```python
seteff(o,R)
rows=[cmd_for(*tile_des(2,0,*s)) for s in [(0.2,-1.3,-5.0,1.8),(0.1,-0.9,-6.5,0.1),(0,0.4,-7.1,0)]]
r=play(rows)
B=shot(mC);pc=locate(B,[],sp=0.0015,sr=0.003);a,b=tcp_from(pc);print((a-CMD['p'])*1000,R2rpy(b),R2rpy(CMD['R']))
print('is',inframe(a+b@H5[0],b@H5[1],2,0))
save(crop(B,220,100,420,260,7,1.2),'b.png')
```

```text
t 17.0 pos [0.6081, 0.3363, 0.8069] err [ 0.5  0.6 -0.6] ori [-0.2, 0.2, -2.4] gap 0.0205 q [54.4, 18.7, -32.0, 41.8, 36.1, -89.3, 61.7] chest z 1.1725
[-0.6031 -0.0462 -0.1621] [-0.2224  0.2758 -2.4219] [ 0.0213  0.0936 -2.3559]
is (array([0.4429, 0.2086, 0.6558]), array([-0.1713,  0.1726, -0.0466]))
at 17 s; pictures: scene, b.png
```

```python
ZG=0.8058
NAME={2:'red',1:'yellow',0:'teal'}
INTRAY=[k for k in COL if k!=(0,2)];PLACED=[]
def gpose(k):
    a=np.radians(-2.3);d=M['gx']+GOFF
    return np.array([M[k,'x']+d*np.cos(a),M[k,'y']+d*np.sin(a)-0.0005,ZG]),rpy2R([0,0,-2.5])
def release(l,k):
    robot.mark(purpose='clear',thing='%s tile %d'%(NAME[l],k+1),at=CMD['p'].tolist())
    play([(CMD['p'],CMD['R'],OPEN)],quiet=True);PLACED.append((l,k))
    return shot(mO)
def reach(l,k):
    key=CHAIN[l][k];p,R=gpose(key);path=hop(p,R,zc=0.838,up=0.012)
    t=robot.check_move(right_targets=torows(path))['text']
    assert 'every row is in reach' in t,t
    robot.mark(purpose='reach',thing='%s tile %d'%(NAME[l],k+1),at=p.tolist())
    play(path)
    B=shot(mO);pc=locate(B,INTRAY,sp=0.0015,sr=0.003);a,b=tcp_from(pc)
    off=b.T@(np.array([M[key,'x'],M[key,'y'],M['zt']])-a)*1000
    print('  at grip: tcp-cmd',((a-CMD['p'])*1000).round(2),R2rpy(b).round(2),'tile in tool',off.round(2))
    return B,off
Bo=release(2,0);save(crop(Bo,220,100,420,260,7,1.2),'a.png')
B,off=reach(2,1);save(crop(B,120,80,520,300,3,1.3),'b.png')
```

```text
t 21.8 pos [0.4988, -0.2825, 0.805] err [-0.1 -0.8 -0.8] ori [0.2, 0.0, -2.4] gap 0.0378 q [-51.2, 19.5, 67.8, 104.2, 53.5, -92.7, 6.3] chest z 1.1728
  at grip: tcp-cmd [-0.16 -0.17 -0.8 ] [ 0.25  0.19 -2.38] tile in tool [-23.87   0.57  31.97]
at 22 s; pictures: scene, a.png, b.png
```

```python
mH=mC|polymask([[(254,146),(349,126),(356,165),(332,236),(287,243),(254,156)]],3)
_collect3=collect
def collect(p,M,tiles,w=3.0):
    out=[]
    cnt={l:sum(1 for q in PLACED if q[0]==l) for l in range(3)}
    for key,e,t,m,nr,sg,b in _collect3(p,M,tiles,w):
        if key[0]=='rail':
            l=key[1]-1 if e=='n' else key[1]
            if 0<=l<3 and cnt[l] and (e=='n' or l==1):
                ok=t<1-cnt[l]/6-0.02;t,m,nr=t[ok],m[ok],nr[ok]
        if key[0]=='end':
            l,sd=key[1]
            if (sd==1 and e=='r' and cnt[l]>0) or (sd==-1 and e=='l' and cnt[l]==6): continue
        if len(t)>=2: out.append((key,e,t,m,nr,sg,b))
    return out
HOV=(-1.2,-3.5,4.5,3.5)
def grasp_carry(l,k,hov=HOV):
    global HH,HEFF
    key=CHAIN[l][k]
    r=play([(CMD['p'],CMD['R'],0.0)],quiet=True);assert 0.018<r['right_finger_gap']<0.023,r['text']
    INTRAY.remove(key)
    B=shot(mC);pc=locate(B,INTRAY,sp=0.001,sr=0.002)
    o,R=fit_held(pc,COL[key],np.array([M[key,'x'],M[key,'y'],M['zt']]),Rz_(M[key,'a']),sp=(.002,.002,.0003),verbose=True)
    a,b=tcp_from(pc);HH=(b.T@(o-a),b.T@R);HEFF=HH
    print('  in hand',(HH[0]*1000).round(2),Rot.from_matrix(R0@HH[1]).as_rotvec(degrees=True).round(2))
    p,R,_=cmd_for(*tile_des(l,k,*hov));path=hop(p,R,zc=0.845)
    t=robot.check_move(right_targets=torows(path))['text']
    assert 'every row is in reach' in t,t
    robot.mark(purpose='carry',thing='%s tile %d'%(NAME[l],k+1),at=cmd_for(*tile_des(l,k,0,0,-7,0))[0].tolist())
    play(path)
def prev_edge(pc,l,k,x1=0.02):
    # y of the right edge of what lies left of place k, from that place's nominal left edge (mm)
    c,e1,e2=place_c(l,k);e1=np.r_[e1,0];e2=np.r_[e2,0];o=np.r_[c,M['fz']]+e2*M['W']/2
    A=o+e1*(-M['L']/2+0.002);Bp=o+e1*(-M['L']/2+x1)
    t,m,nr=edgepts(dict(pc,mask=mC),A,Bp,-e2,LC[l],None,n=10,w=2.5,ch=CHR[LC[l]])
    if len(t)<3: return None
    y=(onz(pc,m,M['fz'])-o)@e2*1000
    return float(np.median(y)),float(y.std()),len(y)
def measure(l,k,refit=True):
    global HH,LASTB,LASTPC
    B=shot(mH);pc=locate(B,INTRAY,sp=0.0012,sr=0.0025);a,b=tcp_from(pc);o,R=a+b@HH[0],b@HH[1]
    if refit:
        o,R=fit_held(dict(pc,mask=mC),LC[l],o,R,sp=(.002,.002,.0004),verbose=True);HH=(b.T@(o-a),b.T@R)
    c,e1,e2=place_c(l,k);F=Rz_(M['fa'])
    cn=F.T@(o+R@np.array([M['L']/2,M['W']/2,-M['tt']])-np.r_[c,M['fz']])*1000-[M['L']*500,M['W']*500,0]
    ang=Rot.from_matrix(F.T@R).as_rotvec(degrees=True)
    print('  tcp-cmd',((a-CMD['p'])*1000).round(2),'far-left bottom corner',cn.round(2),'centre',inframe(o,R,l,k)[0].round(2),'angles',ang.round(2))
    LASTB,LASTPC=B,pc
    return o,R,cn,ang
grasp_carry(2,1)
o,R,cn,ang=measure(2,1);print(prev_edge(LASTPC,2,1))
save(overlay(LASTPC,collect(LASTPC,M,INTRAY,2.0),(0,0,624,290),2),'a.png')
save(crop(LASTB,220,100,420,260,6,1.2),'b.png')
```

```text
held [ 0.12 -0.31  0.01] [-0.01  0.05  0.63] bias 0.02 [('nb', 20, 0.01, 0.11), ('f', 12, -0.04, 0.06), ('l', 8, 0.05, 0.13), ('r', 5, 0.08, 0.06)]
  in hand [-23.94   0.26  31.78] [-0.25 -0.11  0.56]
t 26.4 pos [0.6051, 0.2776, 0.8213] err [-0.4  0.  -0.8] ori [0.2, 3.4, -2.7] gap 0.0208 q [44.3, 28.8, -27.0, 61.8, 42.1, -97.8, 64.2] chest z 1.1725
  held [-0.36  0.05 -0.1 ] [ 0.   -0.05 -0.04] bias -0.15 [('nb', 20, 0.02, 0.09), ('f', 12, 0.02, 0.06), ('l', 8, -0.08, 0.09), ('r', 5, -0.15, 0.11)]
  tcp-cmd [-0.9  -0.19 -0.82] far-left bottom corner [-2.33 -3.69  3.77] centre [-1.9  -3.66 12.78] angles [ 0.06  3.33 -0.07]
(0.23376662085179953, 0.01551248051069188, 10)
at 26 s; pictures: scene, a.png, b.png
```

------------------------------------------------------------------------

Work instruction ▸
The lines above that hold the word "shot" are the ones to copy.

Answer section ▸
B=shot(mC);pc=locate(B,[],sp=0.0015,sr=0.003);a,b=tcp_from(pc);print((a-CMD['p'])*1000,R2rpy(b),R2rpy(CMD['R']))
    return shot(mO)
    B=shot(mO);pc=locate(B,INTRAY,sp=0.0015,sr=0.003);a,b=tcp_from(pc)
    B=shot(mC);pc=locate(B,INTRAY,sp=0.001,sr=0.002)
    B=shot(mH);pc=locate(B,INTRAY,sp=0.0012,sr=0.0025);a,b=tcp_from(pc);o,R=a+b@HH[0],b@HH[1]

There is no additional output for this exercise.